Перевожу и читаю Навои, девочки слушают внимательно. Ирка лежит на моей кровати и неподвижно смотрит в потолок. Наталья сидит у нее в ногах и неотрывно смотрит на меня.
- Это замечательно, - говорит она, когда я кончил переводить первые десять четверостиший. - А вы знаете, ребята, только ни кому, я тоже пишу стихи.
От этих слов Ирка подпрыгивает. Она садится и обнимает подружку.
- Наташка, это правда? Чего же ты тихоришь? Почитай чего-нибудь.
- Хорошо, - соглашается та, - слушай.
Хоть и бросила на счастье я монетку,
На полет парящий нет надежд,
Сердце, опрокидывая клетку,
Вылетело в цирковой манеж...
- Это же здорово, - Ирка прижимается к подруге, - какая ты у меня...
В дверь стучат. Просовывается головка девочки Сары.
- Дядя Боря, ой, и вы здесь, - замечает она девушек, - там Вера Пантелеймоновна зовет всех, новенькую встречать.
- Пошли, девчата, посмотрим, что за диво явилось к нам.
Диво действительно потрясающее. Высокая девица, лет тридцать, с фигурой, если сравнивать с Наташкиной, то в подметки ей, конечно, не годится, хотя имеет претензии на грудь и попку. Волосы выбелены от перекиси и свисают на плечи, зато огромные карие глаза, остренький, длинный нос и большой губастый рот, гармонично расположились на овальном лице. Одета она в махровый синий халат и небрежно расстегнула верх, от чего грудь до сосков выползла наружу.

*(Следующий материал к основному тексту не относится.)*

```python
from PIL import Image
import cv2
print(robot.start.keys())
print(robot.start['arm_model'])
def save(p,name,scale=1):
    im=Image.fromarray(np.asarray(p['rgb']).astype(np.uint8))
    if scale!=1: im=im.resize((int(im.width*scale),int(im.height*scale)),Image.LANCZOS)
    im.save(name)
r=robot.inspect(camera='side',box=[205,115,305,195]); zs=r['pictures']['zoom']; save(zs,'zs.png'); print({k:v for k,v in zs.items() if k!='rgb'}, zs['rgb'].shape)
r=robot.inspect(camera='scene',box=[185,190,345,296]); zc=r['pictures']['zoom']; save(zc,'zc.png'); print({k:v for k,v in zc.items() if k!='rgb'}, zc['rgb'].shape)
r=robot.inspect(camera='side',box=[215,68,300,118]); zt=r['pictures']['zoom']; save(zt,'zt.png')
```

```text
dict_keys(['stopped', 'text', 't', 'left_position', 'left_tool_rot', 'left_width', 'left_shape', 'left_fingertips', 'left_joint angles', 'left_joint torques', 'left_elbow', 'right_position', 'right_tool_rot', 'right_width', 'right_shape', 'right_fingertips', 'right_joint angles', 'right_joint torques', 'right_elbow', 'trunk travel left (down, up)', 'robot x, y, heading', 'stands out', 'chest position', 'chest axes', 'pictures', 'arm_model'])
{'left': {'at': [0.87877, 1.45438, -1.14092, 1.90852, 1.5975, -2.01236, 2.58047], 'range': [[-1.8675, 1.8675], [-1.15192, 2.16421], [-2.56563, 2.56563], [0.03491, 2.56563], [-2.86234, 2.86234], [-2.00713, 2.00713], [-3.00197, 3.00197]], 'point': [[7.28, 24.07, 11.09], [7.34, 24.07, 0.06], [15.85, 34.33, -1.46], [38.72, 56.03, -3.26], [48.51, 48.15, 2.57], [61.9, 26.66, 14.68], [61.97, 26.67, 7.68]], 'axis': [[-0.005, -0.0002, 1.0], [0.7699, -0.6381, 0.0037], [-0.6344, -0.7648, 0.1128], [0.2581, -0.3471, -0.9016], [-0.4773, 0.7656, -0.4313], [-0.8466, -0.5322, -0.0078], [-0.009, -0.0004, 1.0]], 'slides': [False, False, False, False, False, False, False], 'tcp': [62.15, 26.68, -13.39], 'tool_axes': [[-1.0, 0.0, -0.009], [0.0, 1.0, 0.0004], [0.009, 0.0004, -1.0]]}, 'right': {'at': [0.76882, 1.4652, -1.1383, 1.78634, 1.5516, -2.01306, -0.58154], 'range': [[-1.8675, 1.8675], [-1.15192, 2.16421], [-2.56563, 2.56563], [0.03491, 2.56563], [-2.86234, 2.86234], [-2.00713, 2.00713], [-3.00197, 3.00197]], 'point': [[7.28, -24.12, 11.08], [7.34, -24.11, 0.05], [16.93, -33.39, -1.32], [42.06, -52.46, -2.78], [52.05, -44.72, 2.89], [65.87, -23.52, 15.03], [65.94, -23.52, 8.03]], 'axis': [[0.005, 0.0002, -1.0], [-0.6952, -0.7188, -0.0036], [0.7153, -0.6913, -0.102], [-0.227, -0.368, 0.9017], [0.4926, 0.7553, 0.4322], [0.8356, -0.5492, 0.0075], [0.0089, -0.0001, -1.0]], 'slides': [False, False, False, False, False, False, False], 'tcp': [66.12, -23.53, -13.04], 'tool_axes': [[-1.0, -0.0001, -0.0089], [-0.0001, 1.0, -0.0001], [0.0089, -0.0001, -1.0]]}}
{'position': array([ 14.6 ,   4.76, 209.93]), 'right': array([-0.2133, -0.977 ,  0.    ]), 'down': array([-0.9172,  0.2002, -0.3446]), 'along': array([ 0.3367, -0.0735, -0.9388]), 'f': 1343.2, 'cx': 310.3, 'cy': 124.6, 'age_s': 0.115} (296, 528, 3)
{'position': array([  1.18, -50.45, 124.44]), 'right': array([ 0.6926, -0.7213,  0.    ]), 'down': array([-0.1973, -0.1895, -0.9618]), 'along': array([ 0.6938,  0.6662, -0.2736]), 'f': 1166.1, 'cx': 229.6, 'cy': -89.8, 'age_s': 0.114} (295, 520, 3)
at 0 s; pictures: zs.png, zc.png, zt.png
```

- Внимание, - это начинает речь Пантелеймониха, - я вас собрала всех сюда, чтобы вы познакомились с новым пациентом нашего отделения, Аллой Васильевной. У нас не часто приходят новички и поэтому прошу принять ее в свою семью и быть к ней доброжелательными.
Все пациенты отделения молча изучают новичка.
- Может у вас будут вопросы к Алле Васильевне, - спросила врачиха.
- Можно мне, - это нервная Галина Васильевна.
- Конечно, Галина Васильевна.
- А... как же вы... до такого возраста прожили там... и не заразились? Вы где-нибудь лечились, стояли на учете?
- Нет, - весело ответила Алла Васильевна, - я здорова, абсолютно здорова и в отличии от вас мне не страшны некоторые заболевания, которых вы боитесь...
Мы онемели. И тут Пантелеймониха дала нам разъяснение.
- Алла Васильевна, действительно ничем не больна и ее иммунная система в порядке. Алла Васильевна добровольно решила пойти в наше отделение, чтобы обезопасить себя в будущем и продлить долгую жизнь. Она пожелала жить в стерильной обстановке, вот почему она здесь.